Uma residência artística no Japão, em 2016, acabaria mudando sua trajetória. Breno começou a frequentar disciplinas de artes visuais e conheceu o Sashimono, técnica tradicional de marcenaria japonesa baseada em encaixes precisos de madeira, sem o uso de pregos, parafusos ou cola.

O interesse pelo trabalho manual cresceu e, em 2019, nasceu o UTA Studio. Instalado em Bruxelas, Breno começou criando pequenos objetos e passou depois ao mobiliário e a peças de caráter escultórico.

A experiência com a dança permaneceu no modo de pensar as formas. “Minha ideia de design parte da imagem. Vejo meus objetos como peças que dançam, como eu dançava”, explica.

O encontro com o caroá

O caminho até o Piauí passou pelo escritor e pensador quilombola Antônio Bispo dos Santos, o Nêgo Bispo, que apresentou Breno ao Quilombo Jatobazinho e ao trabalho tradicional desenvolvido ali com o caroá.

Nativa da Caatinga, a planta fornece uma fibra resistente que a comunidade transforma artesanalmente em fios e tramas. Em Jatobazinho, o conhecimento é historicamente empregado na produção de redes e transmitido entre gerações.

Breno deixou Bruxelas e foi ao quilombo conhecer de perto tanto a extração do caroá quanto o preparo da fibra e a confecção das tramas. O encontro resultou na série Caroá, composta por três cadeiras que combinam estruturas de madeira às fibras trabalhadas pelas artesãs.

Um estudo publicado pela revista Contemporânea, da Universidade Federal de São Carlos (UFSCar), aborda a produção de redes de caroá em Jatobazinho como uma tecnologia ancestral ligada à memória e à identidade quilombolas.

“Enquanto yanomami e nordestino, tento transformar técnicas de forma respeitosa, encontrando a minha estética dentro desses saberes ancestrais”, afirma Breno.

Brasil e Japão aparecem em outras peças

O cruzamento de referências não se limita às cadeiras de caroá.

Na série Urushicum, Breno aproxima Brasil e Japão já no nome: une urucum, corante natural amplamente utilizado por povos indígenas brasileiros, a urushi, técnica japonesa que emprega a seiva da árvore-da-laca para revestir e proteger objetos.

As peças têm formas pontiagudas inspiradas nos espinhos dos cactos e mostram como referências naturais e culturais aparecem no trabalho sem necessariamente serem reproduzidas de maneira literal.

Outra criação, o Lençóis Cabinet, leva a paisagem nordestina para o mobiliário. O armário tem a superfície esculpida para lembrar os desenhos formados pela areia dos Lençóis Maranhenses.

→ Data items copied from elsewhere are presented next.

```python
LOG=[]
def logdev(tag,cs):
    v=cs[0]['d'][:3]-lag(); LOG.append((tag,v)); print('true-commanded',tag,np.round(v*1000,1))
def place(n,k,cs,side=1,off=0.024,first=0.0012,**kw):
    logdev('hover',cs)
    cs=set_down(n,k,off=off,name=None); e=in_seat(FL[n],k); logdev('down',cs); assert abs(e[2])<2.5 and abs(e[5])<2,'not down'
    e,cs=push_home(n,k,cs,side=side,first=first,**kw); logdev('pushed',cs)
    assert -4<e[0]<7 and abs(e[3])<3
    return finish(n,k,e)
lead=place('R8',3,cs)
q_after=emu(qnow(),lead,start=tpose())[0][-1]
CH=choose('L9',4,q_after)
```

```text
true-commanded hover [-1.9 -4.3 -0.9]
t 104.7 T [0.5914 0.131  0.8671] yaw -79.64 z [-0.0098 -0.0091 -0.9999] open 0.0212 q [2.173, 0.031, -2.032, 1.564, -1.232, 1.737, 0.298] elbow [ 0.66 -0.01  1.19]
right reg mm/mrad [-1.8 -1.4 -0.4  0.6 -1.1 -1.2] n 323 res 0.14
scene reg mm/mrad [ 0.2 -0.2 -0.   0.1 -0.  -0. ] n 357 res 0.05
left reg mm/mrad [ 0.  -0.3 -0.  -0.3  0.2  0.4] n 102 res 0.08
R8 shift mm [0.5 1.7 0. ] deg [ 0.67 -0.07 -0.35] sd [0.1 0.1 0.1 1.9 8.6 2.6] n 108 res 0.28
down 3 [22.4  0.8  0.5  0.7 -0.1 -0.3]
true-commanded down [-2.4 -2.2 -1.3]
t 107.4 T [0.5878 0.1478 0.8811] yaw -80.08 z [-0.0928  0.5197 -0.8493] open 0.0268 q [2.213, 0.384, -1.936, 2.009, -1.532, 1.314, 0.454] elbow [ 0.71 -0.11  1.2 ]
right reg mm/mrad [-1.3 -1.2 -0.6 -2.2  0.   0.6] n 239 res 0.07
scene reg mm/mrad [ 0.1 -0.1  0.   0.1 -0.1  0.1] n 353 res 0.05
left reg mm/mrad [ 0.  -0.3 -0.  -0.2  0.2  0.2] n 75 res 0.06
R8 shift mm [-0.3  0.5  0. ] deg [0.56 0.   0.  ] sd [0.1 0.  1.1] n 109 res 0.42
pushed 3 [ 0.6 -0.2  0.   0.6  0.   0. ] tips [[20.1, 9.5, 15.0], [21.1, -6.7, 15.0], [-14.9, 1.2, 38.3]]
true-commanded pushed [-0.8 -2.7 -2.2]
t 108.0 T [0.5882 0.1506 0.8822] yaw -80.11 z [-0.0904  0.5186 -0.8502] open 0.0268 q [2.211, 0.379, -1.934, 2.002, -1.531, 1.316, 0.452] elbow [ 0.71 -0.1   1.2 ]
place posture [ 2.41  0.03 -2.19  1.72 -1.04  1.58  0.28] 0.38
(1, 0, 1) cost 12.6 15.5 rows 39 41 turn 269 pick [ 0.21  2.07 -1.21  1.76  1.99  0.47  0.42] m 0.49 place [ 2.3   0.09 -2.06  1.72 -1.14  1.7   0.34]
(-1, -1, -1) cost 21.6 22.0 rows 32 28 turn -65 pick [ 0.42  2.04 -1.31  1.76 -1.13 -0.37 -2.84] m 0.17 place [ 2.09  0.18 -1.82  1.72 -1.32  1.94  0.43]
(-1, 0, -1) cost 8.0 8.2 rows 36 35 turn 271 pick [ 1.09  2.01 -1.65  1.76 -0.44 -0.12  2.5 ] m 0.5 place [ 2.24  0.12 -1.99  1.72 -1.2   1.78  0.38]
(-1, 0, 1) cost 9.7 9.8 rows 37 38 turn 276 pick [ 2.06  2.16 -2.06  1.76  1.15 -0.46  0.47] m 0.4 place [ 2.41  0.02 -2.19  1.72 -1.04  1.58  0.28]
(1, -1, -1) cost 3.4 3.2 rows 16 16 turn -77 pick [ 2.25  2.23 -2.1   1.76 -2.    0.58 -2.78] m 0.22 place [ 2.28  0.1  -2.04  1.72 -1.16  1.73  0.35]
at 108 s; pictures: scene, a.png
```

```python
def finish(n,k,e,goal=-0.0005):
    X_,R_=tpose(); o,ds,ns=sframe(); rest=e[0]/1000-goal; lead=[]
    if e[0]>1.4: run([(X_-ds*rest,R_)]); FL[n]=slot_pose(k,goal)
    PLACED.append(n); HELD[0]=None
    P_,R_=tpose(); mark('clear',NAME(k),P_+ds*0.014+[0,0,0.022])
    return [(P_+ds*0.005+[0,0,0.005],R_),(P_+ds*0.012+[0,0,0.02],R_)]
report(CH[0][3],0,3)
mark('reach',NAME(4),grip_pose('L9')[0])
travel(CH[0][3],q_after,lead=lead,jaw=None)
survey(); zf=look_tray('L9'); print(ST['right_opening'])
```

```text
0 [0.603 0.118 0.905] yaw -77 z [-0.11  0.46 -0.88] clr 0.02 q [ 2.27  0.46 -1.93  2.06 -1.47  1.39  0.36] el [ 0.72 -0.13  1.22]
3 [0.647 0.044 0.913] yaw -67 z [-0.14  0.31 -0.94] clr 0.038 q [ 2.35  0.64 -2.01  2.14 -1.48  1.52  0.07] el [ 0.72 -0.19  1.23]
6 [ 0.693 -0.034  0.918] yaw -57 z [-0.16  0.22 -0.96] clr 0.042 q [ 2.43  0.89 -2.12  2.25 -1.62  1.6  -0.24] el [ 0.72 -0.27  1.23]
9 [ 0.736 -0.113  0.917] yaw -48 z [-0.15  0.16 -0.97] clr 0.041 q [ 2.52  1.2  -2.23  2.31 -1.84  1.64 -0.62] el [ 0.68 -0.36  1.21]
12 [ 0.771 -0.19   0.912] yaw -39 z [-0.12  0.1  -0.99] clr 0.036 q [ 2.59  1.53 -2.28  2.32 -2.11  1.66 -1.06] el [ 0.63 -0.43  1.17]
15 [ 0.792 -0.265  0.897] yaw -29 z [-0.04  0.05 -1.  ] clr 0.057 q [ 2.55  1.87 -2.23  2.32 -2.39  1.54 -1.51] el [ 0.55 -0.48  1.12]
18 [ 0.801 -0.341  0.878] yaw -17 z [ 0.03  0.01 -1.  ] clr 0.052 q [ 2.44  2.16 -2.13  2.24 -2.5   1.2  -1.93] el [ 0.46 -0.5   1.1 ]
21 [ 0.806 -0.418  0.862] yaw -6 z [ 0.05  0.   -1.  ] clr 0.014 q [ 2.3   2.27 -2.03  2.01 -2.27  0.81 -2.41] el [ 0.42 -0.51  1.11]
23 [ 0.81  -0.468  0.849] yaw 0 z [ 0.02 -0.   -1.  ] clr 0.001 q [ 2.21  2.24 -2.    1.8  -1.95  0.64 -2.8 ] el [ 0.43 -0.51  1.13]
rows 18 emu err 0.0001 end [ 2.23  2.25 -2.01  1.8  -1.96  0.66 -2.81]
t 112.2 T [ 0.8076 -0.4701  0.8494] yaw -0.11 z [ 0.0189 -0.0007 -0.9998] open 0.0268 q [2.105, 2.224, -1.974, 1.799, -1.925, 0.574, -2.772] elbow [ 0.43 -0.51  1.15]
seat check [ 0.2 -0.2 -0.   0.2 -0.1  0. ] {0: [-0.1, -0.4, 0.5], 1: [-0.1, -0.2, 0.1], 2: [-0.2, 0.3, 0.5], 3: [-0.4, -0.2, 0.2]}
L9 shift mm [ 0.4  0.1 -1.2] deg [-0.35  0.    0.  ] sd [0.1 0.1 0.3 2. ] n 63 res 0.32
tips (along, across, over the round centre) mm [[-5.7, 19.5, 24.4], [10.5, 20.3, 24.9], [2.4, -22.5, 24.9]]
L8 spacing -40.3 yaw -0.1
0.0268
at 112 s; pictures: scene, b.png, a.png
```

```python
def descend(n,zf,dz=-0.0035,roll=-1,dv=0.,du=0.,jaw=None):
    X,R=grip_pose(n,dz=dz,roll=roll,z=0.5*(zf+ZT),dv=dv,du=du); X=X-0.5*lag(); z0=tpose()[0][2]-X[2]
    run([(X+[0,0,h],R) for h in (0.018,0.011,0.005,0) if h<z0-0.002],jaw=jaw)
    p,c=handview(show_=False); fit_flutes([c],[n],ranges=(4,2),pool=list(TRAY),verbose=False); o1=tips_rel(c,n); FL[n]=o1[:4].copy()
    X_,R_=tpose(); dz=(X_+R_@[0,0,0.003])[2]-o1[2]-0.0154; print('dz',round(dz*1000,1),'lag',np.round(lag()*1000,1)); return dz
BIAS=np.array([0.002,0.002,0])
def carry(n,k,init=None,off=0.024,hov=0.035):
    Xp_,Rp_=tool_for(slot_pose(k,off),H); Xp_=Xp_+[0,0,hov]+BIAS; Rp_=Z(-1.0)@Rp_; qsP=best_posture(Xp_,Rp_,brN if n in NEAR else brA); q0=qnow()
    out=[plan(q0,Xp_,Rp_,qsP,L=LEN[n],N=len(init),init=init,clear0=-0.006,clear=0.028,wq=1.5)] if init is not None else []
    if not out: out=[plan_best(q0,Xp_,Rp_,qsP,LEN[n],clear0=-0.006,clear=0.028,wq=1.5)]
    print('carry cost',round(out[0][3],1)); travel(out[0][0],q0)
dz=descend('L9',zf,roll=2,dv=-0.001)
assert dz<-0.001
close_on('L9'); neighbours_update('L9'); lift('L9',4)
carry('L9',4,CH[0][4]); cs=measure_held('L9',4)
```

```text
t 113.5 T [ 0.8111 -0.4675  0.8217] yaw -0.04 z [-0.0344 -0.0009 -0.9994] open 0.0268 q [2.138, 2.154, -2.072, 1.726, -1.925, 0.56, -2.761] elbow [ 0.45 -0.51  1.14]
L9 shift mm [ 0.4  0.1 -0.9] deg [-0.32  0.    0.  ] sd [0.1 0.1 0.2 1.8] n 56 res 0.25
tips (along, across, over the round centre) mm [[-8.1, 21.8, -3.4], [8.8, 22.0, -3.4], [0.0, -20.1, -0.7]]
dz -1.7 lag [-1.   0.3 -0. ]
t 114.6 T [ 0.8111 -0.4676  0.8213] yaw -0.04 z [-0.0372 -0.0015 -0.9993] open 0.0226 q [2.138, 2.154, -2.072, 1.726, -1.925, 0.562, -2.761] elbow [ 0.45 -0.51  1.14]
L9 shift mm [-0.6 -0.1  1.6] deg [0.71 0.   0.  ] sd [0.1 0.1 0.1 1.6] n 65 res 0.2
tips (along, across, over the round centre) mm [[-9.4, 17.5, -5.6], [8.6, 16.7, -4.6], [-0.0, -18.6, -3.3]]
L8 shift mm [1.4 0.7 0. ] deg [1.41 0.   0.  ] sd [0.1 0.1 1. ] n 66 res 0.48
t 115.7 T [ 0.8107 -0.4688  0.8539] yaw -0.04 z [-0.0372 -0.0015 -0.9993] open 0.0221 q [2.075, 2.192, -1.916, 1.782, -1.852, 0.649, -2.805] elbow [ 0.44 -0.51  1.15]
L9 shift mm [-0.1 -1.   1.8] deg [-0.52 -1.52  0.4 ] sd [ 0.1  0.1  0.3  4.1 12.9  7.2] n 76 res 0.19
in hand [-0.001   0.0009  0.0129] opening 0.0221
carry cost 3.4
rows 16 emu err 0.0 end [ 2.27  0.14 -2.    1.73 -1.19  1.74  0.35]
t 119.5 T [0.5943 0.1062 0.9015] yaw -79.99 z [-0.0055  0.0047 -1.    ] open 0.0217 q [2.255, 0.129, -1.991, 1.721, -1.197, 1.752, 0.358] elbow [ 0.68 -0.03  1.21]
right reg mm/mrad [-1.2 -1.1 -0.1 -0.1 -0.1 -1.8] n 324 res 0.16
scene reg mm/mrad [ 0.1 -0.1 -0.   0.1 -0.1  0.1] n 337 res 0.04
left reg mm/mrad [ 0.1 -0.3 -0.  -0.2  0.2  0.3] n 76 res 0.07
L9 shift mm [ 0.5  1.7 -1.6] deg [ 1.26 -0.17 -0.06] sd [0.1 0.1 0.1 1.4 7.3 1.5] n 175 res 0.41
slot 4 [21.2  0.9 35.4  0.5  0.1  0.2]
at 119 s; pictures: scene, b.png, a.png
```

É uma característica recorrente do trabalho de Breno: referências brasileiras, indígenas e nordestinas convivem com técnicas aprendidas no Japão e com uma linguagem contemporânea desenvolvida na Europa.

As peças do UTA Studio são produzidas principalmente em madeiras maciças, como carvalho e faia. Além das encomendas feitas diretamente ao designer, o trabalho pode ser encontrado em Bruxelas e na Galerie Aurélien Jeauneau, em Paris.